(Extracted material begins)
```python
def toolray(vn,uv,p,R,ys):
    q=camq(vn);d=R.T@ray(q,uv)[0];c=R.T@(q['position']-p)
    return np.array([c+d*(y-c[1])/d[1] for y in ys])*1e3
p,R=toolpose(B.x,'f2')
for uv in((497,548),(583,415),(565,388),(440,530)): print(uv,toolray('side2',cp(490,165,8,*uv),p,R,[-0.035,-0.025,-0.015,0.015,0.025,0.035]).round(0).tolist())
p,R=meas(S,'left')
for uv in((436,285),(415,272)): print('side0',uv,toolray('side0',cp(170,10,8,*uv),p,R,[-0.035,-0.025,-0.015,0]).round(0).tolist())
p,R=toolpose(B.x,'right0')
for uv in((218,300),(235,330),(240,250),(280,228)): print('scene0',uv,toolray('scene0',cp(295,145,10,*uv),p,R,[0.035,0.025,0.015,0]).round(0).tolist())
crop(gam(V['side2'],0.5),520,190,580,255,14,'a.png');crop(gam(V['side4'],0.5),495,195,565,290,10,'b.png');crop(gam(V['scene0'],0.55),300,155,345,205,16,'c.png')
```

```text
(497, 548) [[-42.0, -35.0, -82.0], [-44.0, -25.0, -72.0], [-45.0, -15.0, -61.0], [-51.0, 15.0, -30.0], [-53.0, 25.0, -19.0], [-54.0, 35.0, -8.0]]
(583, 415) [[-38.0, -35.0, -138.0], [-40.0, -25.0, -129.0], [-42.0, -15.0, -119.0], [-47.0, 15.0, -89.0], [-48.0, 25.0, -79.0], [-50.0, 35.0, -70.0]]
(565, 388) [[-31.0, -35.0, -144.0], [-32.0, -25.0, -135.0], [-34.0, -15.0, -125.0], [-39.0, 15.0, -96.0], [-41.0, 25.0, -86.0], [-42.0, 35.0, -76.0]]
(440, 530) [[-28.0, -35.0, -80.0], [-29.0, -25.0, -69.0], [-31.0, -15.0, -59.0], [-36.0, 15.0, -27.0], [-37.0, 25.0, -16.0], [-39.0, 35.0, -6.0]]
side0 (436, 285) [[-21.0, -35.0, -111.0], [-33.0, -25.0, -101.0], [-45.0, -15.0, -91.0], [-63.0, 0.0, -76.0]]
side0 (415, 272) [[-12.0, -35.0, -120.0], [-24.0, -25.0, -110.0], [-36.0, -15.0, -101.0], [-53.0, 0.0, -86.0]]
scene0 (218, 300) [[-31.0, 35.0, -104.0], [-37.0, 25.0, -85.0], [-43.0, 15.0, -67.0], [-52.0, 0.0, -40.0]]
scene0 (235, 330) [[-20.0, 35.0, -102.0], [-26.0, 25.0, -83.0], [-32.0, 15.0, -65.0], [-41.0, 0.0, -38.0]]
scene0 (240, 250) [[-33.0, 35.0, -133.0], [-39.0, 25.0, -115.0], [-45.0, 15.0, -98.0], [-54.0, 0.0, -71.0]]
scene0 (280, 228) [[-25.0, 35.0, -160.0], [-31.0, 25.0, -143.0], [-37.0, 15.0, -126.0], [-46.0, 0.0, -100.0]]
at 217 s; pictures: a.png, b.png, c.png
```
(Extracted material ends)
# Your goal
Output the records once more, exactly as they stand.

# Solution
```python
def toolray(vn,uv,p,R,ys):
    q=camq(vn);d=R.T@ray(q,uv)[0];c=R.T@(q['position']-p)
    return np.array([c+d*(y-c[1])/d[1] for y in ys])*1e3
p,R=toolpose(B.x,'f2')
for uv in((497,548),(583,415),(565,388),(440,530)): print(uv,toolray('side2',cp(490,165,8,*uv),p,R,[-0.035,-0.025,-0.015,0.015,0.025,0.035]).round(0).tolist())
p,R=meas(S,'left')
for uv in((436,285),(415,272)): print('side0',uv,toolray('side0',cp(170,10,8,*uv),p,R,[-0.035,-0.025,-0.015,0]).round(0).tolist())
p,R=toolpose(B.x,'right0')
for uv in((218,300),(235,330),(240,250),(280,228)): print('scene0',uv,toolray('scene0',cp(295,145,10,*uv),p,R,[0.035,0.025,0.015,0]).round(0).tolist())
crop(gam(V['side2'],0.5),520,190,580,255,14,'a.png');crop(gam(V['side4'],0.5),495,195,565,290,10,'b.png');crop(gam(V['scene0'],0.55),300,155,345,205,16,'c.png')
```

```text
(497, 548) [[-42.0, -35.0, -82.0], [-44.0, -25.0, -72.0], [-45.0, -15.0, -61.0], [-51.0, 15.0, -30.0], [-53.0, 25.0, -19.0], [-54.0, 35.0, -8.0]]
(583, 415) [[-38.0, -35.0, -138.0], [-40.0, -25.0, -129.0], [-42.0, -15.0, -119.0], [-47.0, 15.0, -89.0], [-48.0, 25.0, -79.0], [-50.0, 35.0, -70.0]]
(565, 388) [[-31.0, -35.0, -144.0], [-32.0, -25.0, -135.0], [-34.0, -15.0, -125.0], [-39.0, 15.0, -96.0], [-41.0, 25.0, -86.0], [-42.0, 35.0, -76.0]]
(440, 530) [[-28.0, -35.0, -80.0], [-29.0, -25.0, -69.0], [-31.0, -15.0, -59.0], [-36.0, 15.0, -27.0], [-37.0, 25.0, -16.0], [-39.0, 35.0, -6.0]]
side0 (436, 285) [[-21.0, -35.0, -111.0], [-33.0, -25.0, -101.0], [-45.0, -15.0, -91.0], [-63.0, 0.0, -76.0]]
side0 (415, 272) [[-12.0, -35.0, -120.0], [-24.0, -25.0, -110.0], [-36.0, -15.0, -101.0], [-53.0, 0.0, -86.0]]
scene0 (218, 300) [[-31.0, 35.0, -104.0], [-37.0, 25.0, -85.0], [-43.0, 15.0, -67.0], [-52.0, 0.0, -40.0]]
scene0 (235, 330) [[-20.0, 35.0, -102.0], [-26.0, 25.0, -83.0], [-32.0, 15.0, -65.0], [-41.0, 0.0, -38.0]]
scene0 (240, 250) [[-33.0, 35.0, -133.0], [-39.0, 25.0, -115.0], [-45.0, 15.0, -98.0], [-54.0, 0.0, -71.0]]
scene0 (280, 228) [[-25.0, 35.0, -160.0], [-31.0, 25.0, -143.0], [-37.0, 15.0, -126.0], [-46.0, 0.0, -100.0]]
at 217 s; pictures: a.png, b.png, c.png
```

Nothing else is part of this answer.